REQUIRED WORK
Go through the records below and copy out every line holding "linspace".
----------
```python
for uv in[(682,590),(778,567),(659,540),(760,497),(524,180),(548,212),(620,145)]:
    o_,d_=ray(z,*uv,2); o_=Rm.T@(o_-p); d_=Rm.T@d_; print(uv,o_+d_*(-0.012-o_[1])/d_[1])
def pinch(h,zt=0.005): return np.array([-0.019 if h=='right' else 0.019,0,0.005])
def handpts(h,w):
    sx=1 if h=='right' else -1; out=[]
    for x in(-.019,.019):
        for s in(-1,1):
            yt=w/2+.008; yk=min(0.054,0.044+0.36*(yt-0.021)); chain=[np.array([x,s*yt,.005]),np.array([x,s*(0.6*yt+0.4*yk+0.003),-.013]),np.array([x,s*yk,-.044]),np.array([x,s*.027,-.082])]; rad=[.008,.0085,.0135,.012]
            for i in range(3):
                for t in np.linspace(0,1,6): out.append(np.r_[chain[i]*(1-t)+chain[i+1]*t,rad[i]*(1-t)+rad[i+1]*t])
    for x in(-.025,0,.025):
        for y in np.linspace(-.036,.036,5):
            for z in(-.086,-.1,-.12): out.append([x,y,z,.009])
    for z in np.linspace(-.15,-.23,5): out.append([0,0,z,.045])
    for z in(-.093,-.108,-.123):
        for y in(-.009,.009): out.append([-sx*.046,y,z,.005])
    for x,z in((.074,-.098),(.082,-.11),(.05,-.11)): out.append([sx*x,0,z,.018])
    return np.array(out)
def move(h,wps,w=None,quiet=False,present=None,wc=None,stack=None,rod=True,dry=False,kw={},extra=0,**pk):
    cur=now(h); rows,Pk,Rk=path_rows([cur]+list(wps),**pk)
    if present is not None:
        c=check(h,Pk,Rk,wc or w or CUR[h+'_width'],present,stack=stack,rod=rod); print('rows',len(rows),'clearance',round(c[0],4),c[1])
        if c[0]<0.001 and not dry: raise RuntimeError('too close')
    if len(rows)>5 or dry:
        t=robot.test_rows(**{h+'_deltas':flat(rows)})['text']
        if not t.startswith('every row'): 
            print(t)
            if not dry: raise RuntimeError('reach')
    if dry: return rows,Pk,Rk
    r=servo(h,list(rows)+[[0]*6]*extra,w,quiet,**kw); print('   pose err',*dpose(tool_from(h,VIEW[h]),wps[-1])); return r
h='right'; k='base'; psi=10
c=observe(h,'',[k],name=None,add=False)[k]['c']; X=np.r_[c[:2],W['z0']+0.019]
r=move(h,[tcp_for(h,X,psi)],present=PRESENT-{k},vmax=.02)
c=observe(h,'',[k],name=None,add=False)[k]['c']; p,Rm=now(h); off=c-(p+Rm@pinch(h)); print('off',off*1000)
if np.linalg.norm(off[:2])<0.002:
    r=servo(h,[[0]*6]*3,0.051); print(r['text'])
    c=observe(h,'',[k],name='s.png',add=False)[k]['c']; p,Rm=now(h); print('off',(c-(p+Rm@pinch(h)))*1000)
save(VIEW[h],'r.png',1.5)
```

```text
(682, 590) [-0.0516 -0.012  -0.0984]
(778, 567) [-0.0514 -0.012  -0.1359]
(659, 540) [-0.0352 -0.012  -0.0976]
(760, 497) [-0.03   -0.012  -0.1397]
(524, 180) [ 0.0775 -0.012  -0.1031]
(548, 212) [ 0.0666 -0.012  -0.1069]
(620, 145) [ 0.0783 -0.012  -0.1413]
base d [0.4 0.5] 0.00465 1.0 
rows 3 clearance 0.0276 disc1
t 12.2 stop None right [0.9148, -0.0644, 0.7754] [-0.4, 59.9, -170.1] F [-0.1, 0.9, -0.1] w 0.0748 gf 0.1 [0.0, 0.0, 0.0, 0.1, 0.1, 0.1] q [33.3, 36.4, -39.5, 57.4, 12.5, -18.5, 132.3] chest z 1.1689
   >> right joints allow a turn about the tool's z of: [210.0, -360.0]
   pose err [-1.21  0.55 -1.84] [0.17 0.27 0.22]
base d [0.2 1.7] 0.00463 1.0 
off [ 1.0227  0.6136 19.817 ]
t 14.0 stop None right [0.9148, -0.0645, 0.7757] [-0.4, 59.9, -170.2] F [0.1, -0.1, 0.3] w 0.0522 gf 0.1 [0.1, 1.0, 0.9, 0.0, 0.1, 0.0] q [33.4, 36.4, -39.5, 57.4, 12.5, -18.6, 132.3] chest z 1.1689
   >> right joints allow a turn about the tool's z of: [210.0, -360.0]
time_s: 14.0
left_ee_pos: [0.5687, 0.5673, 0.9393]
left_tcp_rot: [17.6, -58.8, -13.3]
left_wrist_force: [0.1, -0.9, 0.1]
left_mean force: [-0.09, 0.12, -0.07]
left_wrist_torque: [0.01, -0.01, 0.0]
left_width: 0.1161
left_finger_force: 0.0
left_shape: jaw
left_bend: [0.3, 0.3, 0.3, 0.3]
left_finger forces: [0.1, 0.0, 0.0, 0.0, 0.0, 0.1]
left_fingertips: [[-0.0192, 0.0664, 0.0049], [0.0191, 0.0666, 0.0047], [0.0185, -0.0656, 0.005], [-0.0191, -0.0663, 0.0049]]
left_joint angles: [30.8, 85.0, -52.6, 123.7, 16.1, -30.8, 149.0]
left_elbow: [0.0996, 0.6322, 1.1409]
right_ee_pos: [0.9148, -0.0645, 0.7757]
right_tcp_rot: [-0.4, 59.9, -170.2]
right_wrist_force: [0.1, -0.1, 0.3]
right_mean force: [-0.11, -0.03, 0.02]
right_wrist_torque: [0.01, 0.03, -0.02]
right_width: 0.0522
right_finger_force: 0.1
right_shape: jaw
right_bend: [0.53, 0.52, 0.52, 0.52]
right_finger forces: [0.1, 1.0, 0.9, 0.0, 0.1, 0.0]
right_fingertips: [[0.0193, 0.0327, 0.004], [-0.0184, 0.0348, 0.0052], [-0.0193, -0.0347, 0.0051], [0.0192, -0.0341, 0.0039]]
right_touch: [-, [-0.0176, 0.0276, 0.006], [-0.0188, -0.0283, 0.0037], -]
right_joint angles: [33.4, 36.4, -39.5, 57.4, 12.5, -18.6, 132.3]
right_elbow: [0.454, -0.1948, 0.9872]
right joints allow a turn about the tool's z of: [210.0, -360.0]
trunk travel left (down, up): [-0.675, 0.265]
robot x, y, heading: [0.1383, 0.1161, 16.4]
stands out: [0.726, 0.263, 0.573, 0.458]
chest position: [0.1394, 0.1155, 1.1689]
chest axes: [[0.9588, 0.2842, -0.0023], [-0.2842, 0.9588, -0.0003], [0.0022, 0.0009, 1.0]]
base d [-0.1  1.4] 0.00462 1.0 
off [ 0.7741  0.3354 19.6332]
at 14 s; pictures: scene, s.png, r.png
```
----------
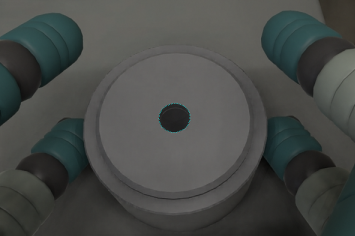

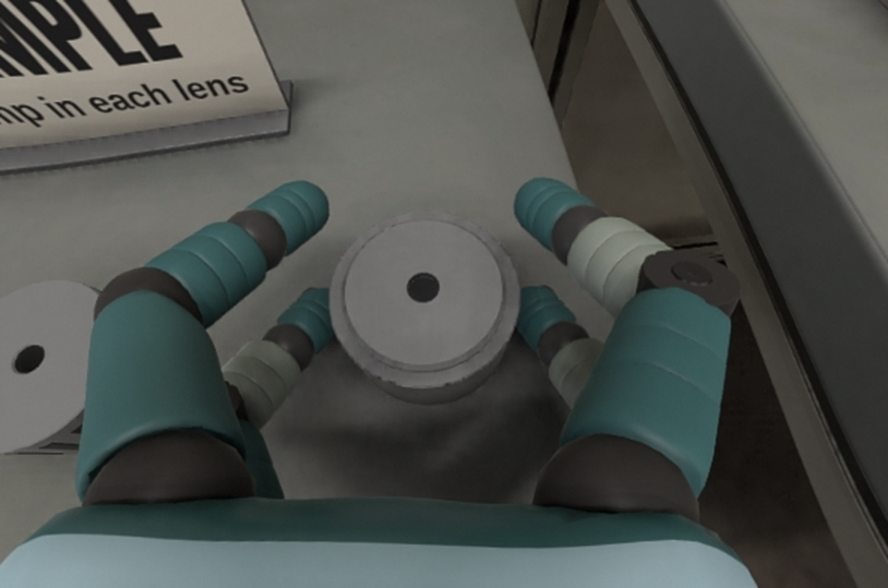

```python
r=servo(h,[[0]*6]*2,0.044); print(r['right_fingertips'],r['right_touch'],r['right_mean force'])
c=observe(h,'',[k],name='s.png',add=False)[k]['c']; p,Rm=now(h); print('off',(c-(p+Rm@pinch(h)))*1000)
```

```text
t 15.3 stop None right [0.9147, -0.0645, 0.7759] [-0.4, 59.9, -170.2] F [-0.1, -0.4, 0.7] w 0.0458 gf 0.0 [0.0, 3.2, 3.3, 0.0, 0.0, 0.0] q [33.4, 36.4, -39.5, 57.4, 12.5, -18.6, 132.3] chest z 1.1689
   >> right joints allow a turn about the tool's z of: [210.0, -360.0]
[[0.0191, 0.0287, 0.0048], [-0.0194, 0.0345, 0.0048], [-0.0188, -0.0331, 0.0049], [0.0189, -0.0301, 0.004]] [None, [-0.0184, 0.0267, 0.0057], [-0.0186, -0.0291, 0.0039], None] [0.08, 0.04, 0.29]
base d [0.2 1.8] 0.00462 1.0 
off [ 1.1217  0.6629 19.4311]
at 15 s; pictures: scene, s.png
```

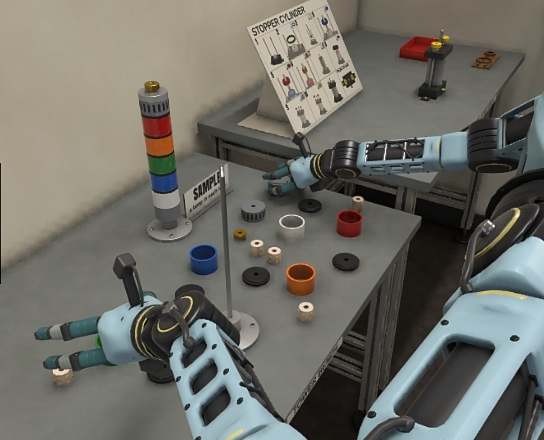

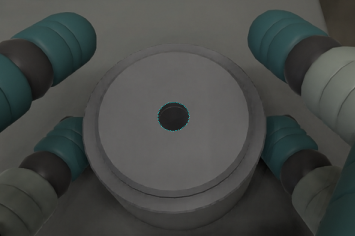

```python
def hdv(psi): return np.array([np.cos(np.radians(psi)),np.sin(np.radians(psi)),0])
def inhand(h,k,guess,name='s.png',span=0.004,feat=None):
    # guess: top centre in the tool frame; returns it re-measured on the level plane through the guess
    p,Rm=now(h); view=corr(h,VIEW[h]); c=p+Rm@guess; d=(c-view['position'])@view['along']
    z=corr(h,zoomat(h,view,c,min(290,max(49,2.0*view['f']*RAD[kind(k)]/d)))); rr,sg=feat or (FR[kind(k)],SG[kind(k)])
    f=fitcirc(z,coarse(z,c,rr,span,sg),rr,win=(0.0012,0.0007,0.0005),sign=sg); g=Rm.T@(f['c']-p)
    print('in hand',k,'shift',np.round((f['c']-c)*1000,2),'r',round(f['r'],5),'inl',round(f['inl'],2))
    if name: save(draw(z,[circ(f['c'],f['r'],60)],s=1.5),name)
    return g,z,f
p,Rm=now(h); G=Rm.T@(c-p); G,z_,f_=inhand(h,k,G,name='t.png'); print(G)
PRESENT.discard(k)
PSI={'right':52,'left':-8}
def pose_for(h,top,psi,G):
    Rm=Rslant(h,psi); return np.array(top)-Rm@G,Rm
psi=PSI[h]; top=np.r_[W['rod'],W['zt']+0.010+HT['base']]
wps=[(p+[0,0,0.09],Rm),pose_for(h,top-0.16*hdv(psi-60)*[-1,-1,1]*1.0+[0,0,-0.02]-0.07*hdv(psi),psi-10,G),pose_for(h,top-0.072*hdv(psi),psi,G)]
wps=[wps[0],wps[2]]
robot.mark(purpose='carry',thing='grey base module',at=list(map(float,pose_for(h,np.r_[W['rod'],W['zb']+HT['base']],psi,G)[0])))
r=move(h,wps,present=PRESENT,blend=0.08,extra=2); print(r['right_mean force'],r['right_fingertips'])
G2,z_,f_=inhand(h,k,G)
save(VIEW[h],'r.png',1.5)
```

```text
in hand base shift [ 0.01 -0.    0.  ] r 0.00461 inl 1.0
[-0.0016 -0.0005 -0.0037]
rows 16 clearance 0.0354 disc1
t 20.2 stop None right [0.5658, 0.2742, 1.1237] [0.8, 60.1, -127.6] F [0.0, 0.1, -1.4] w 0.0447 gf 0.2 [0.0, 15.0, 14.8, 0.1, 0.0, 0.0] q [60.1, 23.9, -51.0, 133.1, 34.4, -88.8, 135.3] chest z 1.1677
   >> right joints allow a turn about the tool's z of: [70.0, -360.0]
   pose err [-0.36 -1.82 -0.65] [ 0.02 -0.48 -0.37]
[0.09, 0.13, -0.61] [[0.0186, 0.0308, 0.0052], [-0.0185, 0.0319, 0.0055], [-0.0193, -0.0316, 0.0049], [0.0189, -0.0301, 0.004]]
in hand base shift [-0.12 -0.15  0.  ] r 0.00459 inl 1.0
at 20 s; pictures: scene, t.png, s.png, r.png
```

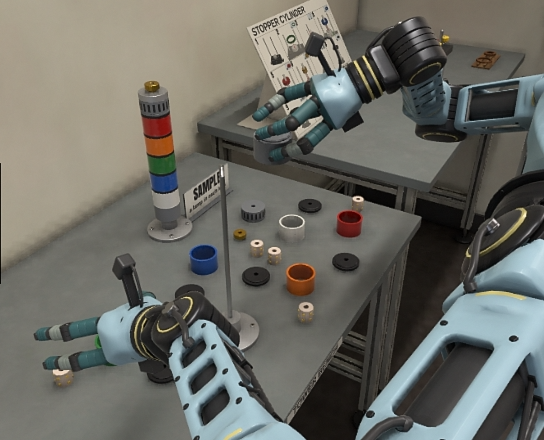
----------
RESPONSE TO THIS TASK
                for t in np.linspace(0,1,6): out.append(np.r_[chain[i]*(1-t)+chain[i+1]*t,rad[i]*(1-t)+rad[i+1]*t])
        for y in np.linspace(-.036,.036,5):
    for z in np.linspace(-.15,-.23,5): out.append([0,0,z,.045])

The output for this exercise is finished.